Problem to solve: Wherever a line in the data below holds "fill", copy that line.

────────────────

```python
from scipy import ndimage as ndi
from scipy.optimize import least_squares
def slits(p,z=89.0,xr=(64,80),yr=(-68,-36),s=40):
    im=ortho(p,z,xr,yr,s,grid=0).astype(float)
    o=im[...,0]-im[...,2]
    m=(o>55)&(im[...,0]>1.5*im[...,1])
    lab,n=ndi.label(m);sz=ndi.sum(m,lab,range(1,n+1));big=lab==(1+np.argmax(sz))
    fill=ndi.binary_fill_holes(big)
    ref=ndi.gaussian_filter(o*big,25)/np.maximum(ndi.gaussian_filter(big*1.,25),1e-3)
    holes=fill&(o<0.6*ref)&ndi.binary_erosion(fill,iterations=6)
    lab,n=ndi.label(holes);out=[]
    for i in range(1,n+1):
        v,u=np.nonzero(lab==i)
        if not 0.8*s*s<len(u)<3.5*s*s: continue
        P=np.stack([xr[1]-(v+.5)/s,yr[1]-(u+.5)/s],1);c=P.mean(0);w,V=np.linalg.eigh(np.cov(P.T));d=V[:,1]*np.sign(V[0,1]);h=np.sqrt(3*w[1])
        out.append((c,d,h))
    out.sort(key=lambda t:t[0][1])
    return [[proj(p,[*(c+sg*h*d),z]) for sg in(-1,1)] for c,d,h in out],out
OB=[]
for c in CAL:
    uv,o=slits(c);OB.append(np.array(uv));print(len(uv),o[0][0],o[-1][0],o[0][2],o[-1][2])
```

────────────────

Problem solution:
    fill=ndi.binary_fill_holes(big)
    holes=fill&(o<0.6*ref)&ndi.binary_erosion(fill,iterations=6)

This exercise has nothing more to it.